IN MANY RESPECTS, the most interesting thing about Empire
of the Ants is the hype that has accompanied its translation
and arrival in America. Lauded everywhere from the Kirkus Review
to the New York Review of Books, and winding up on recommended
lists in both literary fiction and science fiction, the phenomenon
of Ants is indicative of the strange mood of contemporary
fiction.
Looking for something different, critics have been over-eager
to embrace what seems new. This is clearly the case for Empire
of the Ants, as it perhaps was for the vogues of the dysfunctional
family dramas, multiculturalism, and urban minimalism which have
come and gone in the last few years. And like those last few waves,
Ants is far from entirely successful. While it makes an
interesting and laudable effort to get past humanism, it fails
on a number of levels; and where it is successful, it is only
as a genre work. Essentially, it is the recounting of a shift
in power inside a federation of anthills, combined with a mystery
story revolving around a forbidden room in a newly acquired home.
With his tale of the ants, author Werber attempts a difficult
trick, telling a dramatic story with individualized characters
without succumbing to the desire to make the ants who populate
his novel stand-ins for people or epitomes of specific human traits.
This would place Werber in a decidedly literary tradition, and
one that is not well-exploited. The one thing that the last few
waves in contemporary fiction have had in common is a focus on
humanity. While multiculturalism was supposed to have the allure
of difference, the novels and stories chosen to represent it tended
to focus strongly on human emotion and intention, with family
and pride surfacing as central themes. The idea that a non-human
fiction could be successful was perhaps first put forward by Voltaire,
who tried to tell the tale of space aliens in Micromegas.
Though he wanted to escape the petty world view of the humanity
he often despised, the concerns of his space men were nonetheless
closely modeled on the ideals of the philosophes of 18th-century
France. Most earlier tales without people were animal fables which
simply used non-humans as stand-ins for human subtypes or stereotypes.
Few have attempted to move beyond human concerns in their writing,
taking on the perspective of the not-human, which would in fact
be the truly other that was sought, futilely, in the works of
the multiculturalists.
Here, at least, Werber is largely successful. The ants who inhabit
the hills, though possessed of intelligence and purpose, do act
in a decidedly non-human manner, as their dedication to the group
is distinctly unlike that of a person's dedication to family,
state or work. In spite of this, Werber manages to convey the
intentionality of his chitinous characters in a manner that allows
the reader to follow them with interest and sympathy.
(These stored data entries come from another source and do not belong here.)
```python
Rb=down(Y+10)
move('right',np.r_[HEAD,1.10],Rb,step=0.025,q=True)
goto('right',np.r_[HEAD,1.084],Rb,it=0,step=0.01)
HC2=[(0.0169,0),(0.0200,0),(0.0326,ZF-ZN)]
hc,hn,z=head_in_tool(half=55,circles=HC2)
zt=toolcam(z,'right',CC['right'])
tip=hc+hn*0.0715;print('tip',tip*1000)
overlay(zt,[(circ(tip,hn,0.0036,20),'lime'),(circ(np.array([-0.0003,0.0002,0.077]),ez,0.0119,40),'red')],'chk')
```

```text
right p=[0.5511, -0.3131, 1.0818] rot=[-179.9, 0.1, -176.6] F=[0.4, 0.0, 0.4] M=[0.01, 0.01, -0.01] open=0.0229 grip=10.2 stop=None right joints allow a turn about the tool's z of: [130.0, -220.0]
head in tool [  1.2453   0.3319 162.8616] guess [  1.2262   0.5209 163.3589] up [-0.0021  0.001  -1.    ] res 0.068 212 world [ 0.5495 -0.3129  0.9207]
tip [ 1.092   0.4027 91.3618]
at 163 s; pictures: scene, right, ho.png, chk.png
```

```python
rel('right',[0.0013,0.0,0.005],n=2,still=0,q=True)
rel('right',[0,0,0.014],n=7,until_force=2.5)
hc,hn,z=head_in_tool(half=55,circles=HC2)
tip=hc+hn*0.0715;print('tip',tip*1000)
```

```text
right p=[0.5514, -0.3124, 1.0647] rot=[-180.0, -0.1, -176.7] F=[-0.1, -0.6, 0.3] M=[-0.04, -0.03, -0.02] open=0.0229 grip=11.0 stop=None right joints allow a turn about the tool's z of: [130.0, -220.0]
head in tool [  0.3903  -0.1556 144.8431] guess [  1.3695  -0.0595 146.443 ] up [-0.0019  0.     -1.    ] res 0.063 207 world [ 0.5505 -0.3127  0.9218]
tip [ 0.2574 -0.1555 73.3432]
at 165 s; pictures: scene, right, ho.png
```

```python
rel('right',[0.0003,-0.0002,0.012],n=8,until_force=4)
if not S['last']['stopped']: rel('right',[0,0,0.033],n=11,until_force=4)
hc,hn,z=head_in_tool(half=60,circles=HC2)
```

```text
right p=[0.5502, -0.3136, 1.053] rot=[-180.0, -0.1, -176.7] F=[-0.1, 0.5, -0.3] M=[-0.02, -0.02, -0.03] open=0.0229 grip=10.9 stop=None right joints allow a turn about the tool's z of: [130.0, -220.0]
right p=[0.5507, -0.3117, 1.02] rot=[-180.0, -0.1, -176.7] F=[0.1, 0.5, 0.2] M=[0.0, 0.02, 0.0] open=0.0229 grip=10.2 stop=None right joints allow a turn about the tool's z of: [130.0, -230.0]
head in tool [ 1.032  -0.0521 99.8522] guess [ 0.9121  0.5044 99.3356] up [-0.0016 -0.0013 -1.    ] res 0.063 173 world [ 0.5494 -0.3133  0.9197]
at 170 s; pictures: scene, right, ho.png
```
There's also some well-directed information on ant communication.
Since ants communicate by scent trail and the exchange of hormones,
their language can be both truly symbolic and irresistible. As
it was only a short time ago that ethologists, under the influence
of 16th-century religious ideas, thought of humans as the only
symbol-manipulators, it's refreshing to see this element of the
story used without fanfare, but with a keen sense for the distinctions
between auditory and chemical information. If a little more emphasis
had been placed on fluidly expressing the taste-based language
of the ants, Werber's critical supporters would have had a stronger
case for calling this work a "masterpiece" (it was the
London Times which used this effusive term).
The non-human part of the story revolves around one of the ants
discovering, by accident, that there are forces at work in his
anthill that are suppressing knowledge. This sounds cheesy, and
reminiscent of thriller films where a government agent has gone
rogue, but the politics of the anthill are not bureaucratic, hierarchical
or royalist, and their difference from human institutions is what
gives the tale its impetus. It's intriguing to read this as the
work of a student of ant life. Werber has spent many years in
scientific journalism, and he uses his novel as a pulpit for his
theories on social organization in the ant world.
To that end, it's compelling reading, and the attempts by most
entomologists to analogize ant behavior to some existing human
social or political order are lampooned while an alternative view,
of greater complexity, is put forth.
UNFORTUNATELY, THE ANT story is only part of the book,
though it is mercifully the larger section. It is wedded to the
tale of a family who inherits a home with a forbidden basement.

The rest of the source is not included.